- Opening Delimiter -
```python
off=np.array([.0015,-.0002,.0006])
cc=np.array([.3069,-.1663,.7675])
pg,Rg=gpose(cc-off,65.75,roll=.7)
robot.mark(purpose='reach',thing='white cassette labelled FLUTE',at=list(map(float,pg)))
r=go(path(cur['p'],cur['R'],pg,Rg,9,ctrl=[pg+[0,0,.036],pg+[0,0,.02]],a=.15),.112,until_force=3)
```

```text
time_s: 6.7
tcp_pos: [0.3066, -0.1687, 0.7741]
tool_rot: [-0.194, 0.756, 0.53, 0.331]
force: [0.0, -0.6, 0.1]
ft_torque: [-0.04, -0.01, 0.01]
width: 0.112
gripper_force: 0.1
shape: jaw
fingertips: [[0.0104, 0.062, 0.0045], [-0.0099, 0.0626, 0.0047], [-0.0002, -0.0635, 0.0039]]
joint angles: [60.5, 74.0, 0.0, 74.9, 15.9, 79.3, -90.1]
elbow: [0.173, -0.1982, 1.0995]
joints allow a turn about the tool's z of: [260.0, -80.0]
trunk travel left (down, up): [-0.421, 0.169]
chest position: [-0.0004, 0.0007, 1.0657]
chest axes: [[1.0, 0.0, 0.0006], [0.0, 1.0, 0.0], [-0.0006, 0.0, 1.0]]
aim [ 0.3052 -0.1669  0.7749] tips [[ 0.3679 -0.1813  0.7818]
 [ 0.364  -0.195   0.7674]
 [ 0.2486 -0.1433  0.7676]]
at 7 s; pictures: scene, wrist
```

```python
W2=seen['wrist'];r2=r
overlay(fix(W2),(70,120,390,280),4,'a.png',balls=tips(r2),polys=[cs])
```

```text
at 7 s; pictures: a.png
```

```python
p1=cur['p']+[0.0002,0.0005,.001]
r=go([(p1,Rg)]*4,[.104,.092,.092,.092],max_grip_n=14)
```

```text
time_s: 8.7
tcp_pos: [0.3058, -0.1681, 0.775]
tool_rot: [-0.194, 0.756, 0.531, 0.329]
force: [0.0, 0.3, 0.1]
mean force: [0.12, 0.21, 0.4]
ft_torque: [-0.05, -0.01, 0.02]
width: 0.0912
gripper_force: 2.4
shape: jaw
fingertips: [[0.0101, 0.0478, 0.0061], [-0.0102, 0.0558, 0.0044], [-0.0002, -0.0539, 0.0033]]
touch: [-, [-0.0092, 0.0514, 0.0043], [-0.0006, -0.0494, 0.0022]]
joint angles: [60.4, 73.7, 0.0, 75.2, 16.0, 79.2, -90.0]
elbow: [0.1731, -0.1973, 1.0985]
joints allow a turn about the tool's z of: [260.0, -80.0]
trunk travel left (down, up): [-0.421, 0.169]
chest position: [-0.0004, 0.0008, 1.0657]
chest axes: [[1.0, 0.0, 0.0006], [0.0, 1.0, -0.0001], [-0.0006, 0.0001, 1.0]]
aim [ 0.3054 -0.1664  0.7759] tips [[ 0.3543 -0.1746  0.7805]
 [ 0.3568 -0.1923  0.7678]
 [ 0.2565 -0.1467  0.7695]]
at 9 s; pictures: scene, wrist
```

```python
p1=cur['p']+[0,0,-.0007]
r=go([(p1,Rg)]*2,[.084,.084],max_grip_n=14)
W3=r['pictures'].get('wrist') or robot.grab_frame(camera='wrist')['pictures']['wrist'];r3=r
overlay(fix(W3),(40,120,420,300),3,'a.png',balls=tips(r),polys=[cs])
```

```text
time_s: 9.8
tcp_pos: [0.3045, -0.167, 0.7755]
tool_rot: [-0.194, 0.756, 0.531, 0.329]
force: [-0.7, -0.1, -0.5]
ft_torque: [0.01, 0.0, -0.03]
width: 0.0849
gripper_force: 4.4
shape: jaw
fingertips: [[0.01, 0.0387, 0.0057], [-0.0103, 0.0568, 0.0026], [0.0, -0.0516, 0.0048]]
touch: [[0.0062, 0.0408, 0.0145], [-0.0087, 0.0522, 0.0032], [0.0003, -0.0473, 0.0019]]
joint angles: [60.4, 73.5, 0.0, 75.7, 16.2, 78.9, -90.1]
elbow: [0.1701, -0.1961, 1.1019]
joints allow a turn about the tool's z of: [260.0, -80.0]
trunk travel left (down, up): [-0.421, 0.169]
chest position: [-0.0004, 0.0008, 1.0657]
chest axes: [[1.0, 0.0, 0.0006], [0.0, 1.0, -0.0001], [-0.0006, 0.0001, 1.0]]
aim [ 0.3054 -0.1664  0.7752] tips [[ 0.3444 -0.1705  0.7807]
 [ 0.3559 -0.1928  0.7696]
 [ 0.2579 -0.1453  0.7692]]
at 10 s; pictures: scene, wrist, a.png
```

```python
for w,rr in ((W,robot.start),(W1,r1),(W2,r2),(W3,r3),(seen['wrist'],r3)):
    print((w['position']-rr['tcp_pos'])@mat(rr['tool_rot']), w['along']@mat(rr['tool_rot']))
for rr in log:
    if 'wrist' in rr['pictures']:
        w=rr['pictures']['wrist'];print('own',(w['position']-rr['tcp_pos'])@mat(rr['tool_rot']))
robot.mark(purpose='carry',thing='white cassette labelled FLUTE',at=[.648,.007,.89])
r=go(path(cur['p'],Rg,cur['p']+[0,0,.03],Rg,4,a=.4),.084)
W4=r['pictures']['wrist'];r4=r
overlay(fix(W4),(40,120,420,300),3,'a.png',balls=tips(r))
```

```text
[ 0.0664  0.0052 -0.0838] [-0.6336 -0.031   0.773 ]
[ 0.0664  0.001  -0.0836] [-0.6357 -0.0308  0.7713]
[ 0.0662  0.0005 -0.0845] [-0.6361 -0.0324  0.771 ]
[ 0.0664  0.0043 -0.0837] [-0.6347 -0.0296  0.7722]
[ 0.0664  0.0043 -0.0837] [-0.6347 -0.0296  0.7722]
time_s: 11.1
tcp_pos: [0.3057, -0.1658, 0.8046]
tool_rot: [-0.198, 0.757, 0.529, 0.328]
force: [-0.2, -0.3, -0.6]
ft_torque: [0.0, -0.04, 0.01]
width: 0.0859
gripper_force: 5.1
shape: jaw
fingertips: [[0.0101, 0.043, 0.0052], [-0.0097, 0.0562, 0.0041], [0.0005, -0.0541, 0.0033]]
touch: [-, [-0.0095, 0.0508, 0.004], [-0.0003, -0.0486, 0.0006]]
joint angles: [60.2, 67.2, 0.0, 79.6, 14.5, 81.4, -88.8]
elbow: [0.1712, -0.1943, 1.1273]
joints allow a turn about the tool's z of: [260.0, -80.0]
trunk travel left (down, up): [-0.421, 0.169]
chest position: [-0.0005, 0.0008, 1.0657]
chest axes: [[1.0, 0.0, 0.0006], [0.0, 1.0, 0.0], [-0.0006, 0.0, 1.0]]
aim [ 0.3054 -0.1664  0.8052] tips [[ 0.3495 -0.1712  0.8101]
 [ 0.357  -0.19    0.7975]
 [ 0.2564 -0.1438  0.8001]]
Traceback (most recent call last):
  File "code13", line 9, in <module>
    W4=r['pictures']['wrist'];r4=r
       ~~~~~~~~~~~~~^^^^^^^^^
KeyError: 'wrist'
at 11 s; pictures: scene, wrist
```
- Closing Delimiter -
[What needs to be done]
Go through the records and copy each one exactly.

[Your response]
```python
off=np.array([.0015,-.0002,.0006])
cc=np.array([.3069,-.1663,.7675])
pg,Rg=gpose(cc-off,65.75,roll=.7)
robot.mark(purpose='reach',thing='white cassette labelled FLUTE',at=list(map(float,pg)))
r=go(path(cur['p'],cur['R'],pg,Rg,9,ctrl=[pg+[0,0,.036],pg+[0,0,.02]],a=.15),.112,until_force=3)
```

```text
time_s: 6.7
tcp_pos: [0.3066, -0.1687, 0.7741]
tool_rot: [-0.194, 0.756, 0.53, 0.331]
force: [0.0, -0.6, 0.1]
ft_torque: [-0.04, -0.01, 0.01]
width: 0.112
gripper_force: 0.1
shape: jaw
fingertips: [[0.0104, 0.062, 0.0045], [-0.0099, 0.0626, 0.0047], [-0.0002, -0.0635, 0.0039]]
joint angles: [60.5, 74.0, 0.0, 74.9, 15.9, 79.3, -90.1]
elbow: [0.173, -0.1982, 1.0995]
joints allow a turn about the tool's z of: [260.0, -80.0]
trunk travel left (down, up): [-0.421, 0.169]
chest position: [-0.0004, 0.0007, 1.0657]
chest axes: [[1.0, 0.0, 0.0006], [0.0, 1.0, 0.0], [-0.0006, 0.0, 1.0]]
aim [ 0.3052 -0.1669  0.7749] tips [[ 0.3679 -0.1813  0.7818]
 [ 0.364  -0.195   0.7674]
 [ 0.2486 -0.1433  0.7676]]
at 7 s; pictures: scene, wrist
```

```python
W2=seen['wrist'];r2=r
overlay(fix(W2),(70,120,390,280),4,'a.png',balls=tips(r2),polys=[cs])
```

```text
at 7 s; pictures: a.png
```

```python
p1=cur['p']+[0.0002,0.0005,.001]
r=go([(p1,Rg)]*4,[.104,.092,.092,.092],max_grip_n=14)
```

```text
time_s: 8.7
tcp_pos: [0.3058, -0.1681, 0.775]
tool_rot: [-0.194, 0.756, 0.531, 0.329]
force: [0.0, 0.3, 0.1]
mean force: [0.12, 0.21, 0.4]
ft_torque: [-0.05, -0.01, 0.02]
width: 0.0912
gripper_force: 2.4
shape: jaw
fingertips: [[0.0101, 0.0478, 0.0061], [-0.0102, 0.0558, 0.0044], [-0.0002, -0.0539, 0.0033]]
touch: [-, [-0.0092, 0.0514, 0.0043], [-0.0006, -0.0494, 0.0022]]
joint angles: [60.4, 73.7, 0.0, 75.2, 16.0, 79.2, -90.0]
elbow: [0.1731, -0.1973, 1.0985]
joints allow a turn about the tool's z of: [260.0, -80.0]
trunk travel left (down, up): [-0.421, 0.169]
chest position: [-0.0004, 0.0008, 1.0657]
chest axes: [[1.0, 0.0, 0.0006], [0.0, 1.0, -0.0001], [-0.0006, 0.0001, 1.0]]
aim [ 0.3054 -0.1664  0.7759] tips [[ 0.3543 -0.1746  0.7805]
 [ 0.3568 -0.1923  0.7678]
 [ 0.2565 -0.1467  0.7695]]
at 9 s; pictures: scene, wrist
```

```python
p1=cur['p']+[0,0,-.0007]
r=go([(p1,Rg)]*2,[.084,.084],max_grip_n=14)
W3=r['pictures'].get('wrist') or robot.grab_frame(camera='wrist')['pictures']['wrist'];r3=r
overlay(fix(W3),(40,120,420,300),3,'a.png',balls=tips(r),polys=[cs])
```

```text
time_s: 9.8
tcp_pos: [0.3045, -0.167, 0.7755]
tool_rot: [-0.194, 0.756, 0.531, 0.329]
force: [-0.7, -0.1, -0.5]
ft_torque: [0.01, 0.0, -0.03]
width: 0.0849
gripper_force: 4.4
shape: jaw
fingertips: [[0.01, 0.0387, 0.0057], [-0.0103, 0.0568, 0.0026], [0.0, -0.0516, 0.0048]]
touch: [[0.0062, 0.0408, 0.0145], [-0.0087, 0.0522, 0.0032], [0.0003, -0.0473, 0.0019]]
joint angles: [60.4, 73.5, 0.0, 75.7, 16.2, 78.9, -90.1]
elbow: [0.1701, -0.1961, 1.1019]
joints allow a turn about the tool's z of: [260.0, -80.0]
trunk travel left (down, up): [-0.421, 0.169]
chest position: [-0.0004, 0.0008, 1.0657]
chest axes: [[1.0, 0.0, 0.0006], [0.0, 1.0, -0.0001], [-0.0006, 0.0001, 1.0]]
aim [ 0.3054 -0.1664  0.7752] tips [[ 0.3444 -0.1705  0.7807]
 [ 0.3559 -0.1928  0.7696]
 [ 0.2579 -0.1453  0.7692]]
at 10 s; pictures: scene, wrist, a.png
```

```python
for w,rr in ((W,robot.start),(W1,r1),(W2,r2),(W3,r3),(seen['wrist'],r3)):
    print((w['position']-rr['tcp_pos'])@mat(rr['tool_rot']), w['along']@mat(rr['tool_rot']))
for rr in log:
    if 'wrist' in rr['pictures']:
        w=rr['pictures']['wrist'];print('own',(w['position']-rr['tcp_pos'])@mat(rr['tool_rot']))
robot.mark(purpose='carry',thing='white cassette labelled FLUTE',at=[.648,.007,.89])
r=go(path(cur['p'],Rg,cur['p']+[0,0,.03],Rg,4,a=.4),.084)
W4=r['pictures']['wrist'];r4=r
overlay(fix(W4),(40,120,420,300),3,'a.png',balls=tips(r))
```

```text
[ 0.0664  0.0052 -0.0838] [-0.6336 -0.031   0.773 ]
[ 0.0664  0.001  -0.0836] [-0.6357 -0.0308  0.7713]
[ 0.0662  0.0005 -0.0845] [-0.6361 -0.0324  0.771 ]
[ 0.0664  0.0043 -0.0837] [-0.6347 -0.0296  0.7722]
[ 0.0664  0.0043 -0.0837] [-0.6347 -0.0296  0.7722]
time_s: 11.1
tcp_pos: [0.3057, -0.1658, 0.8046]
tool_rot: [-0.198, 0.757, 0.529, 0.328]
force: [-0.2, -0.3, -0.6]
ft_torque: [0.0, -0.04, 0.01]
width: 0.0859
gripper_force: 5.1
shape: jaw
fingertips: [[0.0101, 0.043, 0.0052], [-0.0097, 0.0562, 0.0041], [0.0005, -0.0541, 0.0033]]
touch: [-, [-0.0095, 0.0508, 0.004], [-0.0003, -0.0486, 0.0006]]
joint angles: [60.2, 67.2, 0.0, 79.6, 14.5, 81.4, -88.8]
elbow: [0.1712, -0.1943, 1.1273]
joints allow a turn about the tool's z of: [260.0, -80.0]
trunk travel left (down, up): [-0.421, 0.169]
chest position: [-0.0005, 0.0008, 1.0657]
chest axes: [[1.0, 0.0, 0.0006], [0.0, 1.0, 0.0], [-0.0006, 0.0, 1.0]]
aim [ 0.3054 -0.1664  0.8052] tips [[ 0.3495 -0.1712  0.8101]
 [ 0.357  -0.19    0.7975]
 [ 0.2564 -0.1438  0.8001]]
Traceback (most recent call last):
  File "code13", line 9, in <module>
    W4=r['pictures']['wrist'];r4=r
       ~~~~~~~~~~~~~^^^^^^^^^
KeyError: 'wrist'
at 11 s; pictures: scene, wrist
```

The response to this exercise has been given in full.